A Europa teve de se adaptar ao mundo que emergiu com a queda do Muro A Europa teve de se adaptar ao mundo que emergiu com a queda do Muro (Reuters)

Há 20 anos, o choque da unificação alemã e do colapso da URSS levou muita gente a prever o fim do projecto europeu. Desaparecia o inimigo que o manteve coeso. Renascia no coração do continente uma grande Alemanha. A desintegração sangrenta da Jugoslávia mostrava como era fácil o regresso do nacionalismo extremo. Os últimos vinte anos derrotaram esta tese. A Europa que se reúne hoje em Berlim a convite da primeira chanceler da Alemanha que veio do Leste alargou-se à dimensão do continente. Consolidou a sua integração, dando-lhe uma nova dimensão política. Aperfeiçoou as suas instituições. Quando hoje os líderes europeus festejarem em Berlim esse acto refundador que foi a queda do Muro, terão em mente apenas uma coisa: a escolha dos nomes para os novos cargos de presidente do Conselho Europeu e Alto Representante para a Política Externa e de Segurança. O Tratado de Lisboa foi ratificado a tempo de não estragar as celebrações. Entrará em vigor no dia 1 de Dezembro. Conclui um longo caminho que teve início em Maastricht, paragens em Amesterdão e Nice e um pequeno despiste na Constituição europeia. Durante vinte anos, a União esteve mergulhada numa incessante reforma interna apenas com um objectivo: digerir as transformações de 1989 e adaptar-se ao mundo que delas emergiu. Tão simples - e tão complicado - quanto isto.

2. Maastricht, o Tratado de 1991 que mudou o nome à Europa de Comunidade para União, foi a primeira resposta, a quente, à "súbita aceleração da História" que abalou o continente. A ideia de que era preciso aperfeiçoar o Mercado Interno em direcção a uma união monetária já existia. A unificação alemã acelerou o processo. O objectivo da França era "amarrar" a Alemanha à integração, pedindo-lhe que partilhasse o mais forte símbolo do seu poder e da sua soberania: o marco. Foi essa a condição de François Mitterrand para a unificação. Helmut Kohl pagou o preço. A União Económica e Monetária é o grande avanço de Tratado de Maastricht. O resto - a nova dimensão política da integração - pode esperar. Jacques Delors chama-lhe, por isso, um tratado "coxo". A Europa ainda se pensa apenas como ocidental.

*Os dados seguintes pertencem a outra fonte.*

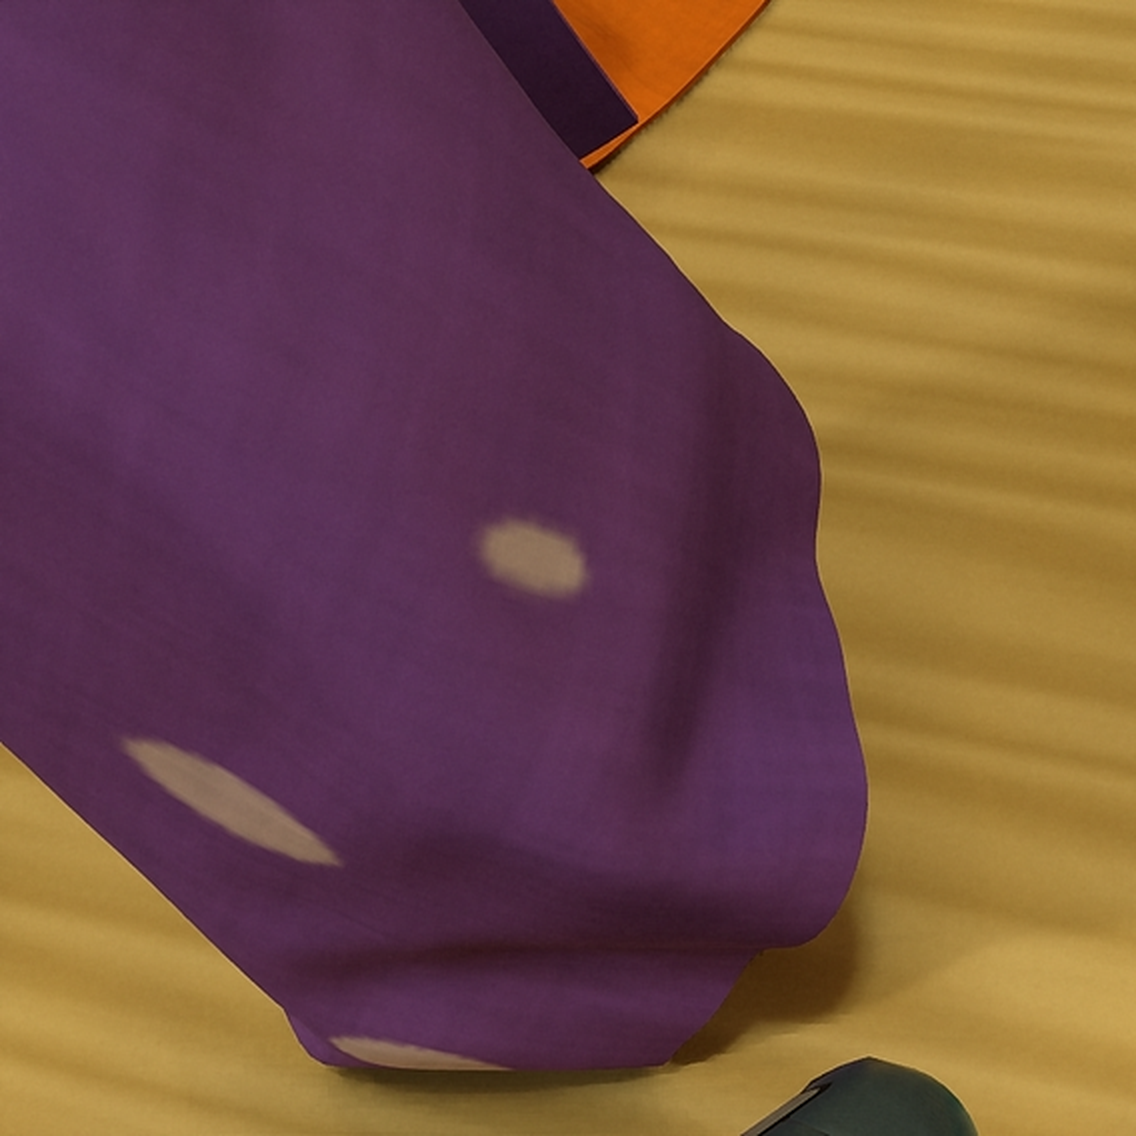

O euro é a grande realização da década de 1990. O desafio estratégico da unificação europeia fica adiado para a década seguinte.

3. É Mitterrand, mais uma vez, quem toma a dianteira ao propor, logo em Dezembro de 1989, uma grande Confederação Europeia construída à volta da Comunidade. Queria que a Alemanha continuasse virada para Oeste. Temia que um alargamento afastasse a sua concepção de uma Europa política, autónoma face aos EUA. Vaclav Havel havia de responder-lhe, em Junho de 1991, num célebre discurso em Praga. O "regresso à Europa" reivindicado nas ruas de Leipzig ou Budapeste só pode querer dizer a plena integração. A UE reconhece essa dívida moral. Mas não se rende facilmente. Uma Europa de "círculos concêntricos"? De "geometria variável"? Todas esbarram nas aspirações das jovens democracias de Leste. E contra "o supremo interesse alemão", como escreveu Joschka Fischer. Finalmente, a cimeira de Lisboa em Junho de 1992 aceita o desígnio do alargamento. Por fases. Implicando uma prévia reforma institucional. "Far-se-á", diz Jacques Delors. "Mas antes é preciso pôr a casa em ordem."

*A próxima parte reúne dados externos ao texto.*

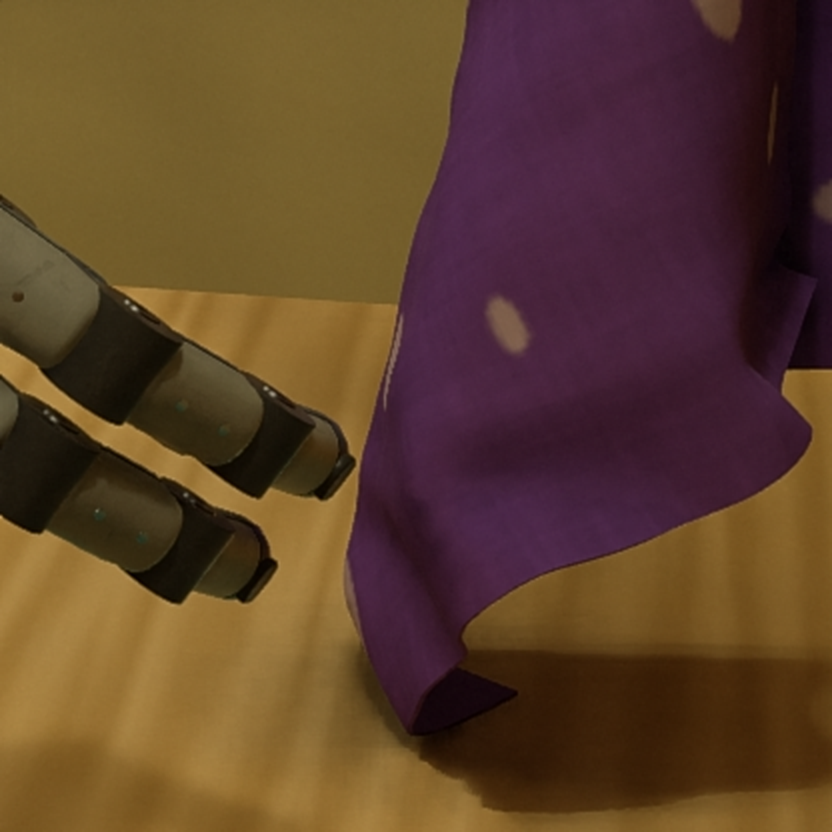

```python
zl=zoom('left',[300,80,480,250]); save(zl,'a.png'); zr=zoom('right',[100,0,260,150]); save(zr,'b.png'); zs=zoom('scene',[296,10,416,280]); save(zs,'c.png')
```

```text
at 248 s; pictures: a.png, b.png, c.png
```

4. Amesterdão, em 1997, foi apenas uma pequena arrumação. O tratado democratiza a União, alarga a integração no domínio da segurança interna. Cria a figura do Alto Representante para a Política Externa, tentando dar-lhe um rosto na cena internacional. A humilhação na Bósnia conduz a um passo tímido na política de defesa. Mas deixa intacta a questão institucional. A Europa fala da necessidade de preparar as suas instituições para aceitarem mais países. O que quer dizer realmente é que precisa primeiro de rever o equilíbrio de poderes interno. Entre grandes e pequenos, mas sobretudo entre os grandes.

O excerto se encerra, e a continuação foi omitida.